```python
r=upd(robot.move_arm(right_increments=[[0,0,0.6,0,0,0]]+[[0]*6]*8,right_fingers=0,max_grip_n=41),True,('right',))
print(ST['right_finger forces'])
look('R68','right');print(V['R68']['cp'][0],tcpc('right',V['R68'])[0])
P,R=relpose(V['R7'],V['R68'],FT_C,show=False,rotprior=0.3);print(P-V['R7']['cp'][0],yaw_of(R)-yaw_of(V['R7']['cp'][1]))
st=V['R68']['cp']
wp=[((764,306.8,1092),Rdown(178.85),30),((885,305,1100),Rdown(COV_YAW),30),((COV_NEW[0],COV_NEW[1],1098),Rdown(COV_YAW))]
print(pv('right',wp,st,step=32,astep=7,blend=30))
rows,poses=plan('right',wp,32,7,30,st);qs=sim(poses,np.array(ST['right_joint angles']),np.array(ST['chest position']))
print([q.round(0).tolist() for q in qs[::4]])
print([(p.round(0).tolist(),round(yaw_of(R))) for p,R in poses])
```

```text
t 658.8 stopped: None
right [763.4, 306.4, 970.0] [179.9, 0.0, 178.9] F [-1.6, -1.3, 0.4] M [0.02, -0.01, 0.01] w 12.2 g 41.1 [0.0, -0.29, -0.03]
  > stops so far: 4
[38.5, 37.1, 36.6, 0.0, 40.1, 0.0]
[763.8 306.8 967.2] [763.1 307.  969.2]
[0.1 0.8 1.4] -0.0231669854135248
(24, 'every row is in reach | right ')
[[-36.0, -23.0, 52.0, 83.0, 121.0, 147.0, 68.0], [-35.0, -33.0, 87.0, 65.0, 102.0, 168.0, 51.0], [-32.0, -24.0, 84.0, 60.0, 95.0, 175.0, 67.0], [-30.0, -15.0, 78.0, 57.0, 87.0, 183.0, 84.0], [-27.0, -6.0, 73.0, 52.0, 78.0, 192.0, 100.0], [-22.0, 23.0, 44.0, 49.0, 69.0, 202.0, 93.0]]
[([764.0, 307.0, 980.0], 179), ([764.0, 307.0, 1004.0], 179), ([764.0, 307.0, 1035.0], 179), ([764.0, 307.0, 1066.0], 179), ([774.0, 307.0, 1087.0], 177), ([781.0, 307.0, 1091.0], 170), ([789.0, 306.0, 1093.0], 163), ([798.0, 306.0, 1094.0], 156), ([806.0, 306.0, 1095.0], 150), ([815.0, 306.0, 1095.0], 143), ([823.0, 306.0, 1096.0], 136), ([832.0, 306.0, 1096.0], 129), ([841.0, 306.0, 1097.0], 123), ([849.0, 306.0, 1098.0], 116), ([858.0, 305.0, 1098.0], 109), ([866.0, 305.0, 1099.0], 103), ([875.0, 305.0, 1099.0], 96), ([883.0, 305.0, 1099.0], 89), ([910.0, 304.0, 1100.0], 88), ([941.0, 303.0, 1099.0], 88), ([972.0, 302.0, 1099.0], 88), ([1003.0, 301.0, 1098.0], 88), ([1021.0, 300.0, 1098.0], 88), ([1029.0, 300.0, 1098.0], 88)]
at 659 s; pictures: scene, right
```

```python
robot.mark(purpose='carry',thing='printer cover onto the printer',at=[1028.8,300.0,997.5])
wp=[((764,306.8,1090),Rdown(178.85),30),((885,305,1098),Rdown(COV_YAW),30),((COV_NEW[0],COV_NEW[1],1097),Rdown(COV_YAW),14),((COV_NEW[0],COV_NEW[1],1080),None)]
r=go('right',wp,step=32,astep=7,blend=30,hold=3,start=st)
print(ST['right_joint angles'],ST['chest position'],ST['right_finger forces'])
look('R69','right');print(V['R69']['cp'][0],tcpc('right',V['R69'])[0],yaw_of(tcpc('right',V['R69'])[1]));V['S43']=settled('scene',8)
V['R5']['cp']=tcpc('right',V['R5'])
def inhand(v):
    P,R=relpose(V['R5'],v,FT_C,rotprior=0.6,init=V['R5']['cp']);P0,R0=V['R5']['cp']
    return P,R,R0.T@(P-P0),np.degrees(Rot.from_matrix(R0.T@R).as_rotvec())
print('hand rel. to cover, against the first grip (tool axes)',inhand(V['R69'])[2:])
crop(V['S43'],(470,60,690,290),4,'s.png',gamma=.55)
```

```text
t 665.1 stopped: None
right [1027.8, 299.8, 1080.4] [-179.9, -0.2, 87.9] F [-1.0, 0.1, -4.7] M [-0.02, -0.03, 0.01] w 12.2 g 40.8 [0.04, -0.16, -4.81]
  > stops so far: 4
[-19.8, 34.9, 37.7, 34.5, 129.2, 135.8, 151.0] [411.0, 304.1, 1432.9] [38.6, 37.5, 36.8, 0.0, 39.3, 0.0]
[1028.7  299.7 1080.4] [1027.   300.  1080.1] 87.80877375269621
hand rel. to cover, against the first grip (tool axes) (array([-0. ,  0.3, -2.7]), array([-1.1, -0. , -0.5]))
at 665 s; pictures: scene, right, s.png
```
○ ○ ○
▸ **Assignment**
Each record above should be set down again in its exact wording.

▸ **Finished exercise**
```python
r=upd(robot.move_arm(right_increments=[[0,0,0.6,0,0,0]]+[[0]*6]*8,right_fingers=0,max_grip_n=41),True,('right',))
print(ST['right_finger forces'])
look('R68','right');print(V['R68']['cp'][0],tcpc('right',V['R68'])[0])
P,R=relpose(V['R7'],V['R68'],FT_C,show=False,rotprior=0.3);print(P-V['R7']['cp'][0],yaw_of(R)-yaw_of(V['R7']['cp'][1]))
st=V['R68']['cp']
wp=[((764,306.8,1092),Rdown(178.85),30),((885,305,1100),Rdown(COV_YAW),30),((COV_NEW[0],COV_NEW[1],1098),Rdown(COV_YAW))]
print(pv('right',wp,st,step=32,astep=7,blend=30))
rows,poses=plan('right',wp,32,7,30,st);qs=sim(poses,np.array(ST['right_joint angles']),np.array(ST['chest position']))
print([q.round(0).tolist() for q in qs[::4]])
print([(p.round(0).tolist(),round(yaw_of(R))) for p,R in poses])
```

```text
t 658.8 stopped: None
right [763.4, 306.4, 970.0] [179.9, 0.0, 178.9] F [-1.6, -1.3, 0.4] M [0.02, -0.01, 0.01] w 12.2 g 41.1 [0.0, -0.29, -0.03]
  > stops so far: 4
[38.5, 37.1, 36.6, 0.0, 40.1, 0.0]
[763.8 306.8 967.2] [763.1 307.  969.2]
[0.1 0.8 1.4] -0.0231669854135248
(24, 'every row is in reach | right ')
[[-36.0, -23.0, 52.0, 83.0, 121.0, 147.0, 68.0], [-35.0, -33.0, 87.0, 65.0, 102.0, 168.0, 51.0], [-32.0, -24.0, 84.0, 60.0, 95.0, 175.0, 67.0], [-30.0, -15.0, 78.0, 57.0, 87.0, 183.0, 84.0], [-27.0, -6.0, 73.0, 52.0, 78.0, 192.0, 100.0], [-22.0, 23.0, 44.0, 49.0, 69.0, 202.0, 93.0]]
[([764.0, 307.0, 980.0], 179), ([764.0, 307.0, 1004.0], 179), ([764.0, 307.0, 1035.0], 179), ([764.0, 307.0, 1066.0], 179), ([774.0, 307.0, 1087.0], 177), ([781.0, 307.0, 1091.0], 170), ([789.0, 306.0, 1093.0], 163), ([798.0, 306.0, 1094.0], 156), ([806.0, 306.0, 1095.0], 150), ([815.0, 306.0, 1095.0], 143), ([823.0, 306.0, 1096.0], 136), ([832.0, 306.0, 1096.0], 129), ([841.0, 306.0, 1097.0], 123), ([849.0, 306.0, 1098.0], 116), ([858.0, 305.0, 1098.0], 109), ([866.0, 305.0, 1099.0], 103), ([875.0, 305.0, 1099.0], 96), ([883.0, 305.0, 1099.0], 89), ([910.0, 304.0, 1100.0], 88), ([941.0, 303.0, 1099.0], 88), ([972.0, 302.0, 1099.0], 88), ([1003.0, 301.0, 1098.0], 88), ([1021.0, 300.0, 1098.0], 88), ([1029.0, 300.0, 1098.0], 88)]
at 659 s; pictures: scene, right
```

```python
robot.mark(purpose='carry',thing='printer cover onto the printer',at=[1028.8,300.0,997.5])
wp=[((764,306.8,1090),Rdown(178.85),30),((885,305,1098),Rdown(COV_YAW),30),((COV_NEW[0],COV_NEW[1],1097),Rdown(COV_YAW),14),((COV_NEW[0],COV_NEW[1],1080),None)]
r=go('right',wp,step=32,astep=7,blend=30,hold=3,start=st)
print(ST['right_joint angles'],ST['chest position'],ST['right_finger forces'])
look('R69','right');print(V['R69']['cp'][0],tcpc('right',V['R69'])[0],yaw_of(tcpc('right',V['R69'])[1]));V['S43']=settled('scene',8)
V['R5']['cp']=tcpc('right',V['R5'])
def inhand(v):
    P,R=relpose(V['R5'],v,FT_C,rotprior=0.6,init=V['R5']['cp']);P0,R0=V['R5']['cp']
    return P,R,R0.T@(P-P0),np.degrees(Rot.from_matrix(R0.T@R).as_rotvec())
print('hand rel. to cover, against the first grip (tool axes)',inhand(V['R69'])[2:])
crop(V['S43'],(470,60,690,290),4,'s.png',gamma=.55)
```

```text
t 665.1 stopped: None
right [1027.8, 299.8, 1080.4] [-179.9, -0.2, 87.9] F [-1.0, 0.1, -4.7] M [-0.02, -0.03, 0.01] w 12.2 g 40.8 [0.04, -0.16, -4.81]
  > stops so far: 4
[-19.8, 34.9, 37.7, 34.5, 129.2, 135.8, 151.0] [411.0, 304.1, 1432.9] [38.6, 37.5, 36.8, 0.0, 39.3, 0.0]
[1028.7  299.7 1080.4] [1027.   300.  1080.1] 87.80877375269621
hand rel. to cover, against the first grip (tool axes) (array([-0. ,  0.3, -2.7]), array([-1.1, -0. , -0.5]))
at 665 s; pictures: scene, right, s.png
```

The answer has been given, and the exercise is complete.